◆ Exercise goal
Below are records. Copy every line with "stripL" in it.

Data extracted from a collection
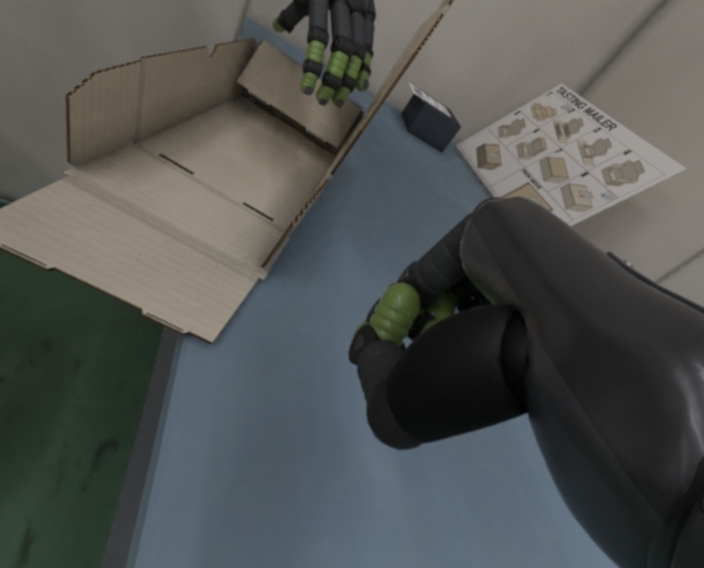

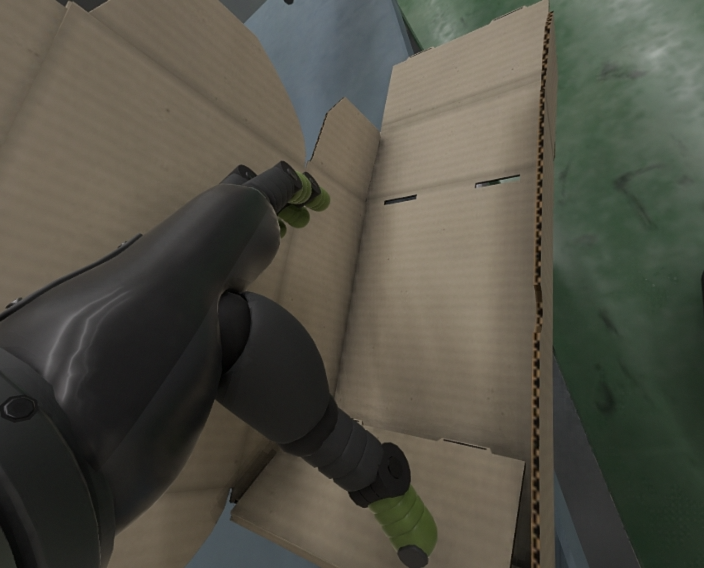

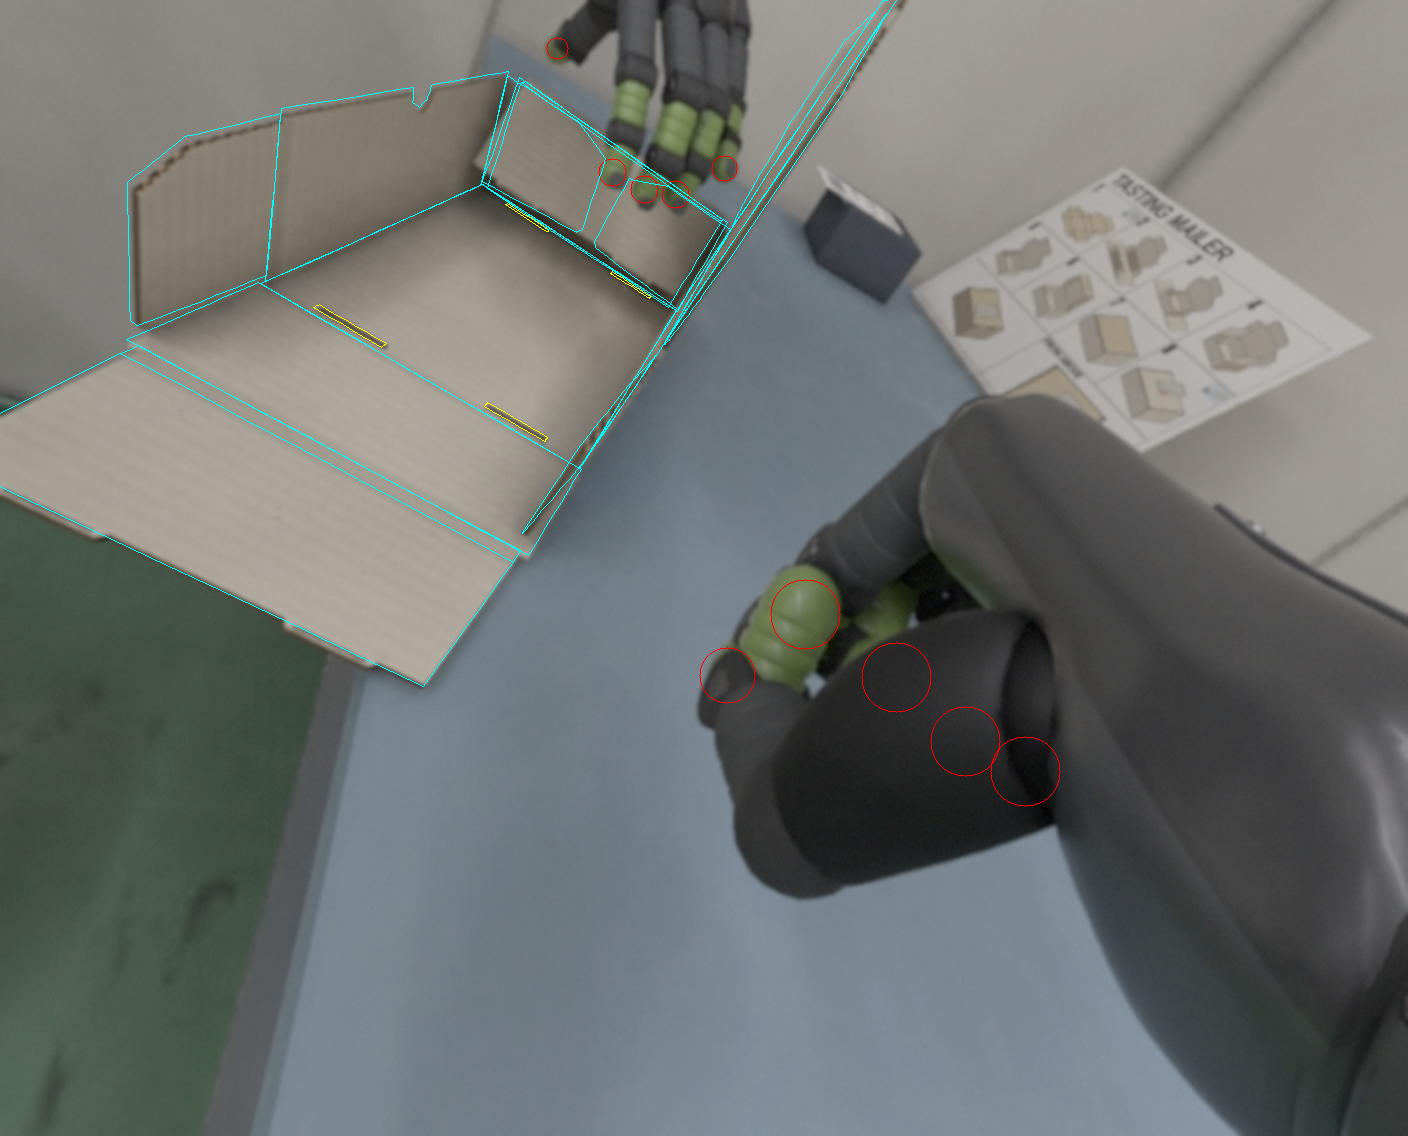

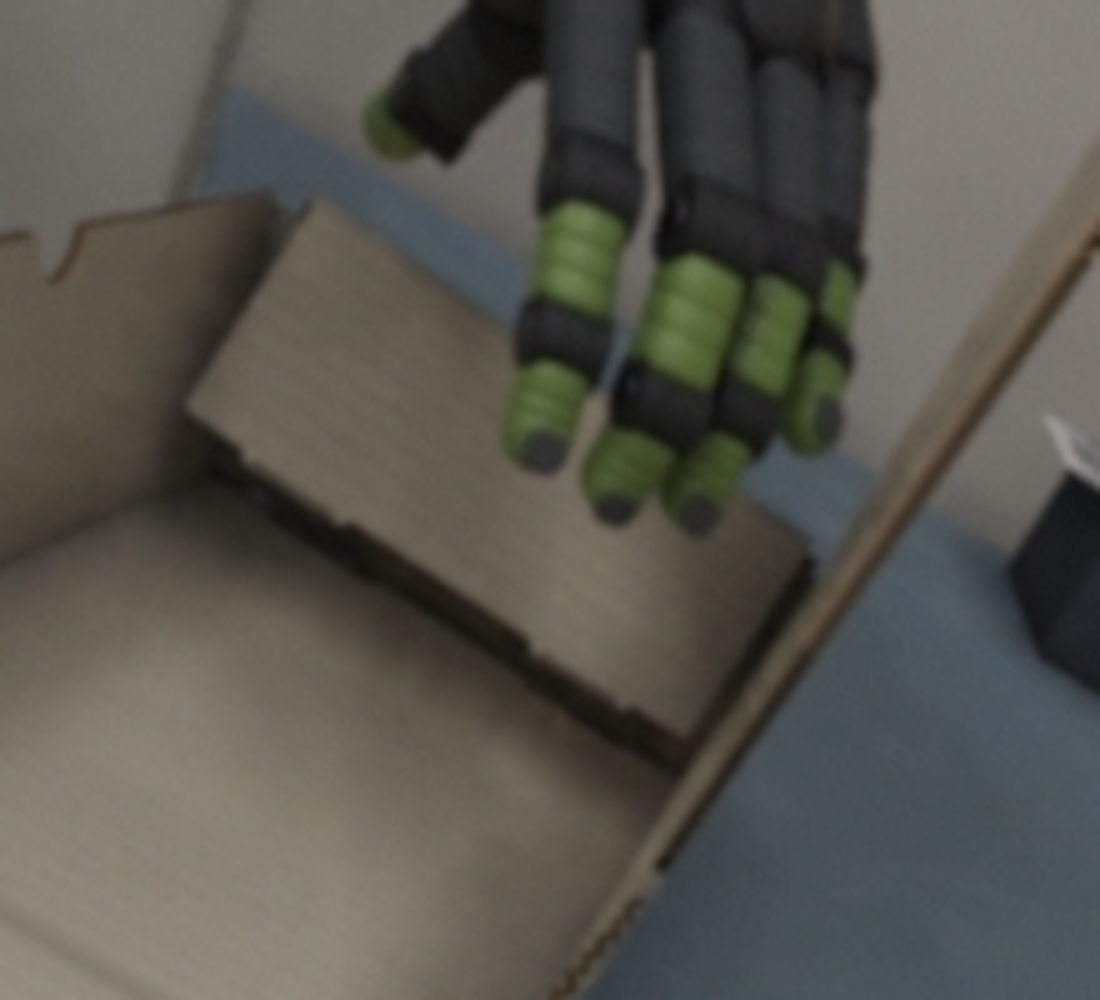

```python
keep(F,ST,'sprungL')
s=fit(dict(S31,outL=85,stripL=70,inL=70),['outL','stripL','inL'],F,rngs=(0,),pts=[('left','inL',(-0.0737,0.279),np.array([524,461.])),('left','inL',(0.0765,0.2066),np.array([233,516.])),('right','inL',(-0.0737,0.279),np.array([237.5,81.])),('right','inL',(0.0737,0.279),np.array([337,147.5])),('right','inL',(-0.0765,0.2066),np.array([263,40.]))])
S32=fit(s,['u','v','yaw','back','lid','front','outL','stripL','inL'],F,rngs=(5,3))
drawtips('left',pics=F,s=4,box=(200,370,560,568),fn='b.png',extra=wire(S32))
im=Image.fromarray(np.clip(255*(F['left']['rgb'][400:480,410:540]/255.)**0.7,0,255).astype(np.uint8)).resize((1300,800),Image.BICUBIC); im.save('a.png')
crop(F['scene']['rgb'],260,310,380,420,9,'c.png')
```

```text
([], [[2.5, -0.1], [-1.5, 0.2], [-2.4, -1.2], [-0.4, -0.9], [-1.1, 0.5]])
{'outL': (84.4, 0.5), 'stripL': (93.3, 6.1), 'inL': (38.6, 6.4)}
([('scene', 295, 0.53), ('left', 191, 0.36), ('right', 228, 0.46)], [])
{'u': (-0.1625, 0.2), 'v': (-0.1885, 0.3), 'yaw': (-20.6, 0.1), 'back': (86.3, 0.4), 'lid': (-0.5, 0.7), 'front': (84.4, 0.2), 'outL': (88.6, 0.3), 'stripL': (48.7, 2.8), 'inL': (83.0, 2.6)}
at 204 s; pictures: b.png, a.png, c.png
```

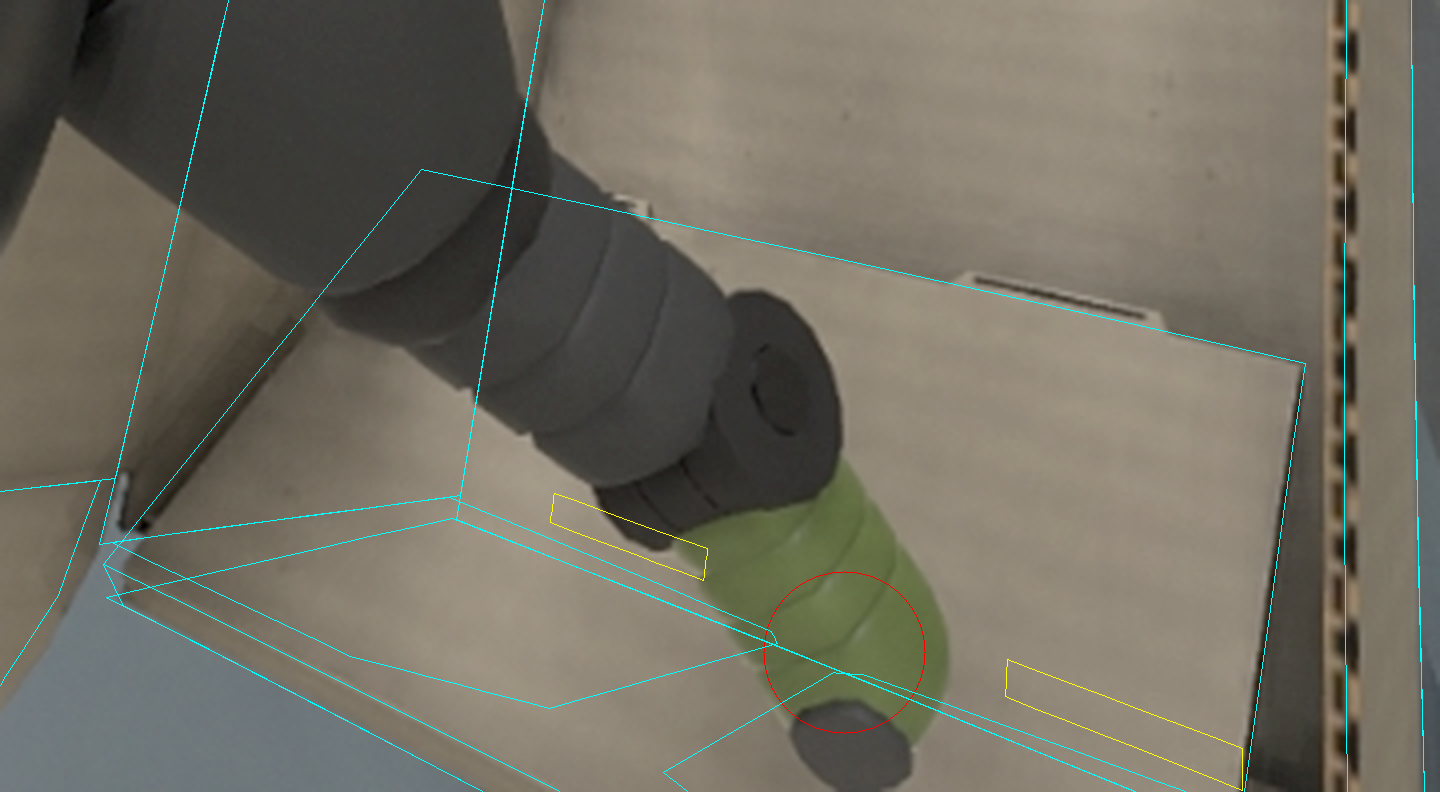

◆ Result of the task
s=fit(dict(S31,outL=85,stripL=70,inL=70),['outL','stripL','inL'],F,rngs=(0,),pts=[('left','inL',(-0.0737,0.279),np.array([524,461.])),('left','inL',(0.0765,0.2066),np.array([233,516.])),('right','inL',(-0.0737,0.279),np.array([237.5,81.])),('right','inL',(0.0737,0.279),np.array([337,147.5])),('right','inL',(-0.0765,0.2066),np.array([263,40.]))])
S32=fit(s,['u','v','yaw','back','lid','front','outL','stripL','inL'],F,rngs=(5,3))
{'outL': (84.4, 0.5), 'stripL': (93.3, 6.1), 'inL': (38.6, 6.4)}
{'u': (-0.1625, 0.2), 'v': (-0.1885, 0.3), 'yaw': (-20.6, 0.1), 'back': (86.3, 0.4), 'lid': (-0.5, 0.7), 'front': (84.4, 0.2), 'outL': (88.6, 0.3), 'stripL': (48.7, 2.8), 'inL': (83.0, 2.6)}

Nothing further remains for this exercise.